Que s’il se trouvait des personnes qui prétendissent qu’il n’est permis en aucune sorte de témoigner qu’on n’est pas du sentiment d’Aristote, il serait aisé de leur faire voir que cette délicatesse n’est pas raisonnable.

Car si l’on doit de la déférence à quelques philosophes, ce ne peut être que par deux raisons : ou dans la vue de la vérité qu’ils auraient suivie, ou dans la vue de l’opinion des hommes qui les approuvent.

Dans la vue de la vérité, on leur doit du respect lorsqu’ils ont raison ; mais la vérité ne peut obliger de respecter la fausseté en qui que ce soit.

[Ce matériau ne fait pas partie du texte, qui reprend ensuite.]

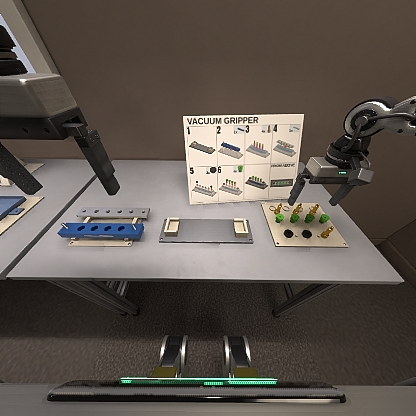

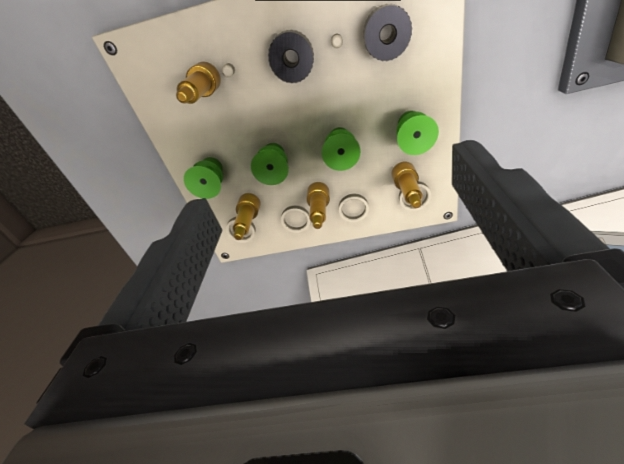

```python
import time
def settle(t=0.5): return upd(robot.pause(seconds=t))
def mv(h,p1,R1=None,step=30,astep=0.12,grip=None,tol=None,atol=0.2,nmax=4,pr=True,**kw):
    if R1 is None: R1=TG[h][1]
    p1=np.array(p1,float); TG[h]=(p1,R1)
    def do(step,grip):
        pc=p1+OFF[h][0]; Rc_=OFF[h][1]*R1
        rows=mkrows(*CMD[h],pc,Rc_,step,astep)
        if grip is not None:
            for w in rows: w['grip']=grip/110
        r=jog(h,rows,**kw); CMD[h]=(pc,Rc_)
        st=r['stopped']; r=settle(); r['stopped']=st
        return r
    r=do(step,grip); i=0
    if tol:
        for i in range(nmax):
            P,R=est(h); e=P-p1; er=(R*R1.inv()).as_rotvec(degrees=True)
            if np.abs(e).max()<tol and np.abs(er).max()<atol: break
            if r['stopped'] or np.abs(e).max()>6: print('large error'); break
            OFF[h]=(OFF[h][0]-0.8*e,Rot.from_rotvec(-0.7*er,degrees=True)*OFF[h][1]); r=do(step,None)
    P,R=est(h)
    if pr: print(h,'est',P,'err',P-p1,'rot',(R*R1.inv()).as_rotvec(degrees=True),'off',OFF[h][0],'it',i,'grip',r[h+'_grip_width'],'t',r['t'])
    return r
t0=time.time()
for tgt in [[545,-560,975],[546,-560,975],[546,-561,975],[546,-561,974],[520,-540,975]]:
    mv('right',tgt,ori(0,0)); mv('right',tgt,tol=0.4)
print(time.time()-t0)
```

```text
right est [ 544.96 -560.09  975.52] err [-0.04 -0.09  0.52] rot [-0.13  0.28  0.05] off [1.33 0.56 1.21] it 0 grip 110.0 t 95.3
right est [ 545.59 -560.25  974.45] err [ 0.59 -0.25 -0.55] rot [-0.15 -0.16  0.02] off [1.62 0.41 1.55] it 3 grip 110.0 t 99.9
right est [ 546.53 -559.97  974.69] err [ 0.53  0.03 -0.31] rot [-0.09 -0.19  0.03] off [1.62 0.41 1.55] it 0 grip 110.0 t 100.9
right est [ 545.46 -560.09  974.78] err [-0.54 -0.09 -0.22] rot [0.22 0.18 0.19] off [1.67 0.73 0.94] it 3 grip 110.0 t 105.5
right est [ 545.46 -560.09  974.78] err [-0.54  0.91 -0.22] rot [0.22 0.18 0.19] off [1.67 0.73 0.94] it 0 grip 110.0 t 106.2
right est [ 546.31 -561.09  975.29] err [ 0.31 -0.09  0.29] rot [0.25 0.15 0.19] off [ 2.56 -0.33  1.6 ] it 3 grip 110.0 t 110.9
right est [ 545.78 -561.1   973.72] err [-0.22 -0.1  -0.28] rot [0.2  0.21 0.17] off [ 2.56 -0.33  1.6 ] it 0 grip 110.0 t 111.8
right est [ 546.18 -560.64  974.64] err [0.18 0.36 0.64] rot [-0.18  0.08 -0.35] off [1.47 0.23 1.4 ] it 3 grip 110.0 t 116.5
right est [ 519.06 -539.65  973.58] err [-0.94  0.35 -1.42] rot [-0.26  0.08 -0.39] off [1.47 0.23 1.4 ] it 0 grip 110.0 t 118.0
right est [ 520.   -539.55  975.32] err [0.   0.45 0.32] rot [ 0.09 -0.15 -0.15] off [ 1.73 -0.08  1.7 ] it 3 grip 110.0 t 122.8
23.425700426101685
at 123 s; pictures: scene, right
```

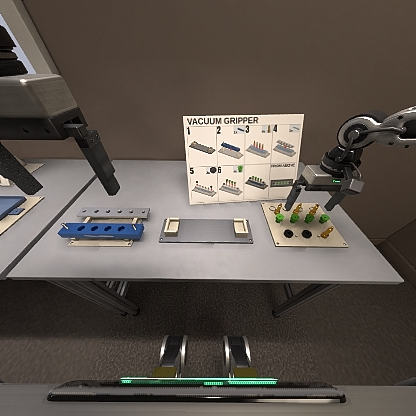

Pour ce qui regarde le consentement des hommes dans l’approbation d’un philosophe, il est certain qu’il mérite aussi quelque respect, et qu’il y aurait de l’imprudence de le choquer, sans user de grandes précautions ; et la raison en est, qu’en attaquant ce qui est reçu de tout le monde, on se rend suspect de présomption, en croyant avoir plus de lumière que les autres.

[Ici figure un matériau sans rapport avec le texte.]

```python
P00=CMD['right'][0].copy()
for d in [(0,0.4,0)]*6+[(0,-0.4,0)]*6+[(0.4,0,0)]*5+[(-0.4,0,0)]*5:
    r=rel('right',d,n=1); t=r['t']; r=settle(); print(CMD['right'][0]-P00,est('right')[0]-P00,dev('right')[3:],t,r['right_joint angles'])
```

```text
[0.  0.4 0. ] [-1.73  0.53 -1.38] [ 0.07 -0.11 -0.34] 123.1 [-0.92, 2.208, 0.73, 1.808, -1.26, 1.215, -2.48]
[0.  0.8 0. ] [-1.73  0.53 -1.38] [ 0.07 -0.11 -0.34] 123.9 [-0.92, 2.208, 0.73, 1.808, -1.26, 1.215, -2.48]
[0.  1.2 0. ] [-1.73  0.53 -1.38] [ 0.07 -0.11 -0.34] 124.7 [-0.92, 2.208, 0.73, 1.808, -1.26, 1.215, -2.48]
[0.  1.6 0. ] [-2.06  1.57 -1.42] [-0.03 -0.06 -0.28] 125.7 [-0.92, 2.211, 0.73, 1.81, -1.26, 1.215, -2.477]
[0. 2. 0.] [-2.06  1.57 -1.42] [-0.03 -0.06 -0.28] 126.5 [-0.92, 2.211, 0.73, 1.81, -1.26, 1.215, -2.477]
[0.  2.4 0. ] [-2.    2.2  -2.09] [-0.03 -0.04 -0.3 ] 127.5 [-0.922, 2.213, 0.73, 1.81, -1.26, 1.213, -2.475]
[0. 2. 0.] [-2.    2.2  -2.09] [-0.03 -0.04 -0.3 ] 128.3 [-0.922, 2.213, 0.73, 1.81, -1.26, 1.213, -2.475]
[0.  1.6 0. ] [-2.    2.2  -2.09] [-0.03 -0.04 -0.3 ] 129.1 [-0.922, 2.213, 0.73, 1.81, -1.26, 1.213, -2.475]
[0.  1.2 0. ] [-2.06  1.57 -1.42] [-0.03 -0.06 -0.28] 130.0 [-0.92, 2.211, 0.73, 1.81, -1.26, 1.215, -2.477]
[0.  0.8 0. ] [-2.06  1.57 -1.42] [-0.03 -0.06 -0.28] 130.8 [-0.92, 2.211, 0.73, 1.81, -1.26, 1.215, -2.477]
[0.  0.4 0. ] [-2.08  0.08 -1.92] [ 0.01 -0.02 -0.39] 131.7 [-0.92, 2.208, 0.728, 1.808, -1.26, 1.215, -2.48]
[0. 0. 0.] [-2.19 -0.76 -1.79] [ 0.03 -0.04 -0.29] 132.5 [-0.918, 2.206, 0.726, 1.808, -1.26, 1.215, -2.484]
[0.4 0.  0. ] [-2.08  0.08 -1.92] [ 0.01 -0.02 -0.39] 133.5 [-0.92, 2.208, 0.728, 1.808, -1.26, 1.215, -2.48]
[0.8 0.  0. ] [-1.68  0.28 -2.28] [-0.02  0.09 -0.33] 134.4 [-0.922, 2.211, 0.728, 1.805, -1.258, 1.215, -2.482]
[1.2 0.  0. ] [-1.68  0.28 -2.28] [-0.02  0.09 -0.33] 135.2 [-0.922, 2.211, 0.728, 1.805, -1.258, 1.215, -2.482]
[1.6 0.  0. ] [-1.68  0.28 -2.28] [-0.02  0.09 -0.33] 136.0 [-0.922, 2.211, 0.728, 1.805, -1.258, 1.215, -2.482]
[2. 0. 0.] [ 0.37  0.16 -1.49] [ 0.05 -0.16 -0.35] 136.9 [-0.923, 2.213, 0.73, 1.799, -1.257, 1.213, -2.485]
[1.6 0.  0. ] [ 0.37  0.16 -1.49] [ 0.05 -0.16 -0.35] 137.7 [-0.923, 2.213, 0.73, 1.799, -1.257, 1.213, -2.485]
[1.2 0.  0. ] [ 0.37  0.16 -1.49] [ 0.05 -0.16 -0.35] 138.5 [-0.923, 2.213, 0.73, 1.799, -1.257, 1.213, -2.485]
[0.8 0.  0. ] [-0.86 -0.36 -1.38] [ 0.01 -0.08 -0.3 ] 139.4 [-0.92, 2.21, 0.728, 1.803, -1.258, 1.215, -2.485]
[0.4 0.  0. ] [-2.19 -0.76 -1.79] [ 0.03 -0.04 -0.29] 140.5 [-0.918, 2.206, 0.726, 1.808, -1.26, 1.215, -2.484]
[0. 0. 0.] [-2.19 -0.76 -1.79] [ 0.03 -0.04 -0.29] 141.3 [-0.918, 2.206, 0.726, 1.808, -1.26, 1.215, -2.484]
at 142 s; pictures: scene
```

Mais lorsque le monde est partagé touchant les opinions d’un auteur, et qu’il y a des personnes considérables de côté et d’autre, on n’est plus obligé à cette réserve, et l’on peut librement déclarer ce qu’on approuve ou ce qu’on n’approuve pas dans ces livres sur lesquels les personnes de lettres sont divisées, parce que ce n’est pas tant alors préférer son sentiment à celui de cet auteur et de ceux qui l’approuvent, que se ranger au parti de ceux qui sont contraires en ce point.